Anthony closely tracks CBDC developments worldwide through the HRF CBDC Tracker, which he manages. The country that concerns him most, he says, is the most obvious: China.
“What worries me might be less obvious,” he explains. “If you go to China and try to use their CBDC, the digital yuan, you really can’t. Shops don’t accept it. Even government employees who get paid in it transfer it out immediately.
“The Communist Party derives much of its authority from being unquestioned. This is showing that people are questioning whether this initiative was a good idea. If the Party sees that as an embarrassment, I worry they’ll clamp down harshly.”
But the deeper issue, he argues, isn’t technical, it’s political. “Privacy isn’t a technological limitation. It’s a political choice. Governments choose surveillance. So if a country already violates financial rights, it’ll do the same with a CBDC.”
There’s a growing camp of researchers promoting the idea of a ‘privacy-minded CBDC’, but Anthony is unconvinced.
“It’s technically possible,” he says, “but not politically possible. Once it goes through the machinery of government, what comes out the other side is just a CBDC. You end up promoting the very thing you’re trying to avoid. That’s why I think it’s better to oppose their creation entirely,” Anthony stressed.

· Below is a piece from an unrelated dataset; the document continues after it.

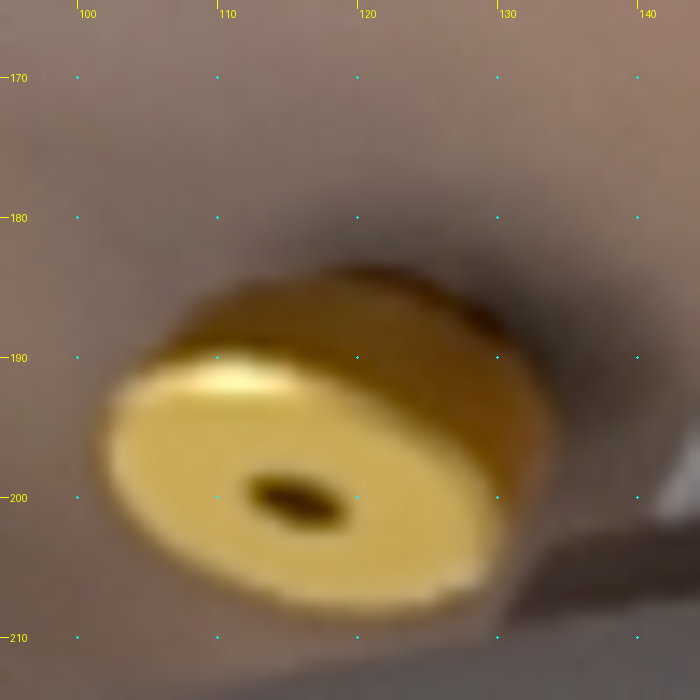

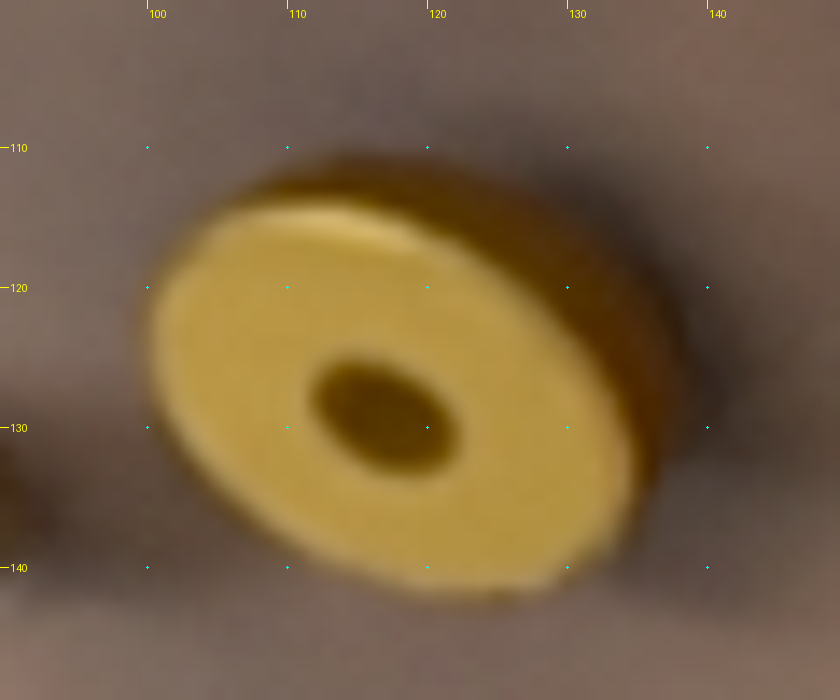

CBDCs are often marketed as solutions for remittances, cross-border payments, or financial inclusion. Anthony is skeptical.
“Most CBDCs launched so far are geo-fenced, limited to citizens of that country,” he explains. “And when you ask remittance companies why transfers are slow or expensive, they don’t say it’s a technical issue. They say it’s regulatory.
“Governments created that problem, and now they’re saying, ‘We’ll fix it with a CBDC.’ But they could just fix the regulations,” Anthony said.
On a global level, he foresees tension rather than cooperation. “We might see governments banning each other’s CBDCs or taxing their use. But I don’t see CBDCs changing the global order. People use the dollar or the euro because those economies are stable and uphold property rights, not because their money is digital.”
As for whether cryptocurrencies can outcompete state digital currencies, Anthony is cautiously optimistic.
“As long as crypto remains the opposite of CBDCs, including open, censorship-resistant, borderless, it can win hearts and minds,” he says. “But competing with governments isn’t like competing with another business.
“If I’m competing with a shop next door, I can lower prices or make a better product. But when it’s the government, they can change the rules of the game while playing. That’s why Bitcoin’s resistance to censorship is its greatest strength.”
Anthony admits his stance has evolved.
“I used to think CBDCs were inevitable,” he says. “Now I think it’s if, not when. The United States has taken a strong stance against launching one, and others are taking note. Some, like the European Central Bank, seem determined, but it’s not unstoppable.
“The key is public awareness. In the U.S., people called their representatives, posted online, and spoke out. That made a difference. Once a CBDC is launched, it’s almost impossible to undo. But before it hits the ground, you can still stop it.”
Looking ahead, Anthony’s outlook for Europe is grim if the digital euro becomes reality.
“I don’t think the future is bright,” he says bluntly. “The ECB has said it wants to push out foreign financial services, but Europeans use and like those services. From a civil liberties standpoint, it’s also worrying. The EU has been moving deeper into control and censorship, and a CBDC would just be another tool.
“All it takes is one tragic event for policymakers to realize they have this surveillance system ready and they’ll flip the switch. If that happens, people will move away from the digital euro, not toward it.”
He adds a final thought, part warning, part plea: “I hope members of the European Parliament are thinking hard about this before moving forward.”